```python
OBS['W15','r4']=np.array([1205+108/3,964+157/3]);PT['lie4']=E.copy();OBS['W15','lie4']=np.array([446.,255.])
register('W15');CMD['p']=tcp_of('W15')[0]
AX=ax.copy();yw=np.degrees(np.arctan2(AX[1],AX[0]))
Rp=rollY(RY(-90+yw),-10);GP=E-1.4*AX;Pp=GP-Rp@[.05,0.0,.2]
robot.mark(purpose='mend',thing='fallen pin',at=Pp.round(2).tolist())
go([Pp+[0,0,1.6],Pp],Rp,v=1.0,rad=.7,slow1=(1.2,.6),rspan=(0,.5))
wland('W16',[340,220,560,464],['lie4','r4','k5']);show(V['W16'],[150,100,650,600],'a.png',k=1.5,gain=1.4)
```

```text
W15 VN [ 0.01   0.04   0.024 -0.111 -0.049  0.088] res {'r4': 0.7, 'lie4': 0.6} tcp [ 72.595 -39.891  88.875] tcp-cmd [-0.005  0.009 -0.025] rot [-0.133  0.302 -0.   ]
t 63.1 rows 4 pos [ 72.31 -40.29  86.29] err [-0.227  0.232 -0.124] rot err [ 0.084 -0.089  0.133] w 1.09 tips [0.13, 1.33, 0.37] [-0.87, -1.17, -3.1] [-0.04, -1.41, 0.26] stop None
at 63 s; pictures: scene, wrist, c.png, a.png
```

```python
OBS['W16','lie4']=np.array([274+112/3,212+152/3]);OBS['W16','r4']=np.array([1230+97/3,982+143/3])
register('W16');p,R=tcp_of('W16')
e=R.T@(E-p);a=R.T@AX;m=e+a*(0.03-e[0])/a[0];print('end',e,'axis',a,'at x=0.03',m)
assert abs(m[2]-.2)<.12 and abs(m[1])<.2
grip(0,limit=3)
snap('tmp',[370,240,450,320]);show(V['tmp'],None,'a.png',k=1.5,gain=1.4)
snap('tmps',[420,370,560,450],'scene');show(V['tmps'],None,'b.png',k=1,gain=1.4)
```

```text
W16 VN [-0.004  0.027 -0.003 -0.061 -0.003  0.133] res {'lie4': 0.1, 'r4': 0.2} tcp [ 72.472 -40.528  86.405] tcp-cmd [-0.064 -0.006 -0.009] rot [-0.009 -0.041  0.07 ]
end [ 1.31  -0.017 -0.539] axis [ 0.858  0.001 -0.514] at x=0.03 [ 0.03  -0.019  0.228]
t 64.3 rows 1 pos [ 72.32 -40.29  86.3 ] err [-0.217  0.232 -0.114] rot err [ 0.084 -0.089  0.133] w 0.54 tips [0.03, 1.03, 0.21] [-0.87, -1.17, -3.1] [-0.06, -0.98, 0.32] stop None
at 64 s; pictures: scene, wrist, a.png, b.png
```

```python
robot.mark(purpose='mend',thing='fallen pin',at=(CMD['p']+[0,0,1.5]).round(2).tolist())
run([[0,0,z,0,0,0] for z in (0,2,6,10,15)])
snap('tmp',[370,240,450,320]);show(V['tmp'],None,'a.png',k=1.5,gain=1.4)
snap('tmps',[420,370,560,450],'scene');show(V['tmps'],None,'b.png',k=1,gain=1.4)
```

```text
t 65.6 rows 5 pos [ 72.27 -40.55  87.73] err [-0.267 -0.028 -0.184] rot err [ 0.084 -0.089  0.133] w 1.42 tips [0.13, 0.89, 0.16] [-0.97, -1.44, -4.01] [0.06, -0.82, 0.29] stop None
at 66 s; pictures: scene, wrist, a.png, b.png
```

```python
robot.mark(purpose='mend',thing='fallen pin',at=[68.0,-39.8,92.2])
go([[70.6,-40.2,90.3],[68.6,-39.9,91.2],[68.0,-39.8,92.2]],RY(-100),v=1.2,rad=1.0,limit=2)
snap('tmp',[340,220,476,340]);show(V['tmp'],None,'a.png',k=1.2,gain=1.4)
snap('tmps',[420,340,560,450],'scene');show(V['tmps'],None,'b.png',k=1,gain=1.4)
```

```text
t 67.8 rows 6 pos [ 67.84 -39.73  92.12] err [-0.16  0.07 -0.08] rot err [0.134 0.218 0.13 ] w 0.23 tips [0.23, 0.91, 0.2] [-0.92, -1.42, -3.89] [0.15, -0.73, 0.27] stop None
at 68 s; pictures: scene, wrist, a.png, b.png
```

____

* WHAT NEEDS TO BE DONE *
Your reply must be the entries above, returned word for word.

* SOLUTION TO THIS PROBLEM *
```python
OBS['W15','r4']=np.array([1205+108/3,964+157/3]);PT['lie4']=E.copy();OBS['W15','lie4']=np.array([446.,255.])
register('W15');CMD['p']=tcp_of('W15')[0]
AX=ax.copy();yw=np.degrees(np.arctan2(AX[1],AX[0]))
Rp=rollY(RY(-90+yw),-10);GP=E-1.4*AX;Pp=GP-Rp@[.05,0.0,.2]
robot.mark(purpose='mend',thing='fallen pin',at=Pp.round(2).tolist())
go([Pp+[0,0,1.6],Pp],Rp,v=1.0,rad=.7,slow1=(1.2,.6),rspan=(0,.5))
wland('W16',[340,220,560,464],['lie4','r4','k5']);show(V['W16'],[150,100,650,600],'a.png',k=1.5,gain=1.4)
```

```text
W15 VN [ 0.01   0.04   0.024 -0.111 -0.049  0.088] res {'r4': 0.7, 'lie4': 0.6} tcp [ 72.595 -39.891  88.875] tcp-cmd [-0.005  0.009 -0.025] rot [-0.133  0.302 -0.   ]
t 63.1 rows 4 pos [ 72.31 -40.29  86.29] err [-0.227  0.232 -0.124] rot err [ 0.084 -0.089  0.133] w 1.09 tips [0.13, 1.33, 0.37] [-0.87, -1.17, -3.1] [-0.04, -1.41, 0.26] stop None
at 63 s; pictures: scene, wrist, c.png, a.png
```

```python
OBS['W16','lie4']=np.array([274+112/3,212+152/3]);OBS['W16','r4']=np.array([1230+97/3,982+143/3])
register('W16');p,R=tcp_of('W16')
e=R.T@(E-p);a=R.T@AX;m=e+a*(0.03-e[0])/a[0];print('end',e,'axis',a,'at x=0.03',m)
assert abs(m[2]-.2)<.12 and abs(m[1])<.2
grip(0,limit=3)
snap('tmp',[370,240,450,320]);show(V['tmp'],None,'a.png',k=1.5,gain=1.4)
snap('tmps',[420,370,560,450],'scene');show(V['tmps'],None,'b.png',k=1,gain=1.4)
```

```text
W16 VN [-0.004  0.027 -0.003 -0.061 -0.003  0.133] res {'lie4': 0.1, 'r4': 0.2} tcp [ 72.472 -40.528  86.405] tcp-cmd [-0.064 -0.006 -0.009] rot [-0.009 -0.041  0.07 ]
end [ 1.31  -0.017 -0.539] axis [ 0.858  0.001 -0.514] at x=0.03 [ 0.03  -0.019  0.228]
t 64.3 rows 1 pos [ 72.32 -40.29  86.3 ] err [-0.217  0.232 -0.114] rot err [ 0.084 -0.089  0.133] w 0.54 tips [0.03, 1.03, 0.21] [-0.87, -1.17, -3.1] [-0.06, -0.98, 0.32] stop None
at 64 s; pictures: scene, wrist, a.png, b.png
```

```python
robot.mark(purpose='mend',thing='fallen pin',at=(CMD['p']+[0,0,1.5]).round(2).tolist())
run([[0,0,z,0,0,0] for z in (0,2,6,10,15)])
snap('tmp',[370,240,450,320]);show(V['tmp'],None,'a.png',k=1.5,gain=1.4)
snap('tmps',[420,370,560,450],'scene');show(V['tmps'],None,'b.png',k=1,gain=1.4)
```

```text
t 65.6 rows 5 pos [ 72.27 -40.55  87.73] err [-0.267 -0.028 -0.184] rot err [ 0.084 -0.089  0.133] w 1.42 tips [0.13, 0.89, 0.16] [-0.97, -1.44, -4.01] [0.06, -0.82, 0.29] stop None
at 66 s; pictures: scene, wrist, a.png, b.png
```

```python
robot.mark(purpose='mend',thing='fallen pin',at=[68.0,-39.8,92.2])
go([[70.6,-40.2,90.3],[68.6,-39.9,91.2],[68.0,-39.8,92.2]],RY(-100),v=1.2,rad=1.0,limit=2)
snap('tmp',[340,220,476,340]);show(V['tmp'],None,'a.png',k=1.2,gain=1.4)
snap('tmps',[420,340,560,450],'scene');show(V['tmps'],None,'b.png',k=1,gain=1.4)
```

```text
t 67.8 rows 6 pos [ 67.84 -39.73  92.12] err [-0.16  0.07 -0.08] rot err [0.134 0.218 0.13 ] w 0.23 tips [0.23, 0.91, 0.2] [-0.92, -1.42, -3.89] [0.15, -0.73, 0.27] stop None
at 68 s; pictures: scene, wrist, a.png, b.png
```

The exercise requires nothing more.